Hawai’i Volcanoes America the Beautiful Silver Bullion Coin

Hawaii Volcanoes America the Beautiful Silver Bullion Coin

Released as the fourteenth issue of the US Mint’s America the Beautiful Silver Bullion Coin™ Program will be the 2012 Hawai’i Volcanoes America the Beautiful Silver Bullion Coin. The piece is also the fourth bullion strike of the program to be released in 2012.

Each of these America the Beautiful Silver Bullion coins will feature designs that replicate those found on the Mint’s America the Beautiful Quarters Program. However, the bullion pieces will be struck to a much larger diameter of three inches from five ounces of .999 fine silver.
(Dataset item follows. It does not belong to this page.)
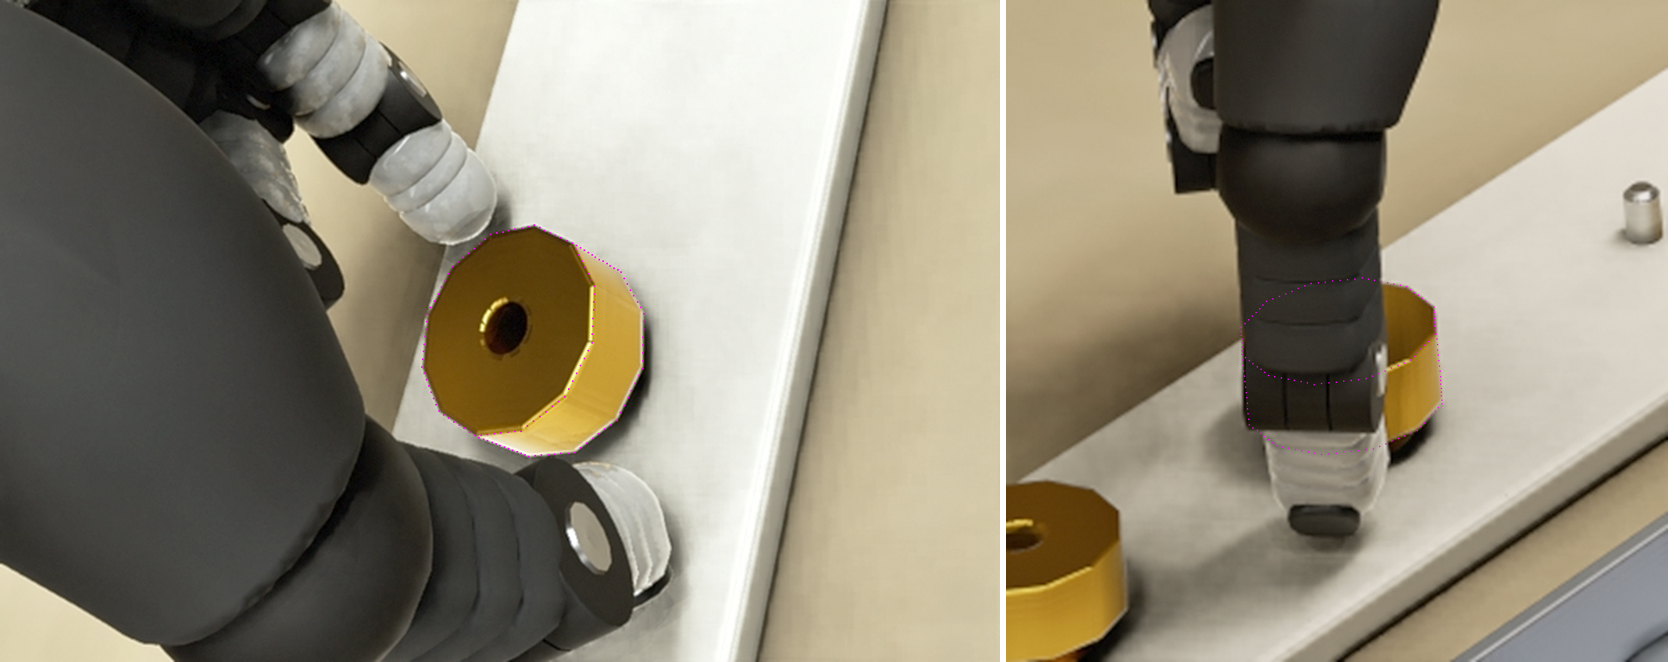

In order to not alter the basic obverse and reverse designs, the weight and purity of the bullion strikes will be edge inscribed.

George Washington, the first President of the United States, will be featured on the obverse of each America the Beautiful quarter and silver bullion coin.

On the reverse of this particular issue, Hawai’i Volcanoes National Park will be showcased (at least a portion of the park). Final designs for the coin should be unveiled by the Mint in early 2012 before the first America the Beautiful strike is released that year. Design candidates will make their way into the public view the previous year when they are submitted for comment by the Mint to the Citizen’s Coinage Advisory Committee and the Commission of Fine Arts.

Once those two groups have commented on the designs, their opinions along with the opinions of the Governor of Hawai’i and the Secretary of the Interior will be compiled by the Mint Director. Then, along with his or her recommendation, they will all be forwarded to the Treasury Secretary who must make the final decision according to the America’s Beautiful National Parks Quarter Dollar Coin Act of 2008 which authorized the series.

Further terms under the program state that up to five new strikes will appear each year from 2010 through 2021. Each coin is to feature a site of national interest like a national park, national recreation area or a national forest. One site is the be chosen from each state, the District of Columbia and U.S. territories — Puerto Rico, Guam, American Samoa, the U.S. Virgin Islands and the Northern Mariana Islands.

The US Mint sells these bullion pieces to a network of authorized purchasers and not directly to the public. The authorized purchasers then resell them to coin dealers and individuals for a slight mark-up over the spot price of the silver contained within them.

As stated before, the Hawai’i Volcanoes coin is the fourth to be released that year under the bullion program. It will be preceded by coins showcasing El Yunque National Forest of Puerto Rico, Chaco Culture National Historical Park of New Mexico and Acadia National Park of Maine. To complete the five strikes for that year, the Hawai’i coin will be followed by a coin honoring Denali National Park of Alaska.

Hawai’i Volcanoes National Park in Hawai’i

Hawai’i Volcanoes National Park is located in Hawai’i as you might expect, but new travelers to the park are usually in awe over the unique attributes that it has to offer over others in the national system.

Created over millennia, the features of Volcanoes National Park have been attracting visitors from the earliest days of native peoples on the island. More recently, the first western visitors set eyes on Kīlauea (one of the volcanoes of the island) in 1823. By the 1840’s, the region had become somewhat of a tourist destination aided by a string of hotels built on the rim by local businessmen.

In 1866, soon to be famous author Mark Twain (Samuel Clemens) visited the islands and penned a series of letters to a newspaper back on the main land. In his words, we are treated to a vision he experienced of the lava currently in view:

"The greater part of the vast floor of the desert under us was as black as ink, and apparently smooth and level; but over a mile square of it was ringed and streaked and striped with a thousand branching streams of liquid and gorgeously brilliant fire!" exclaimed Mark Twain in letters written during his visit to the volcano region. "It looked like a colossal railroad map of the State of Massachusetts done in chain lightning on a midnight sky. Imagine it – imagine a coal-black sky shivered into a tangled network of angry fire!"

In 1916, Hawaii National Park was created becoming the eleventh national park in the country, and the first to be in a territory (Hawaii became a state in 1959).

Visitors to the park today are treated to a creeping flow of lava on the East Rift Zone of Kilauea. Over the decades that this has been occurring, the island has actually been growing as the hot molten rock has hit the cool ocean waters on the coast creating new land.

The park has grown in other ways recently as well. A 56% addition was added in 2004 when 115,788 acres was bought from the Samuel Mills Damon Estate for $21.9 million.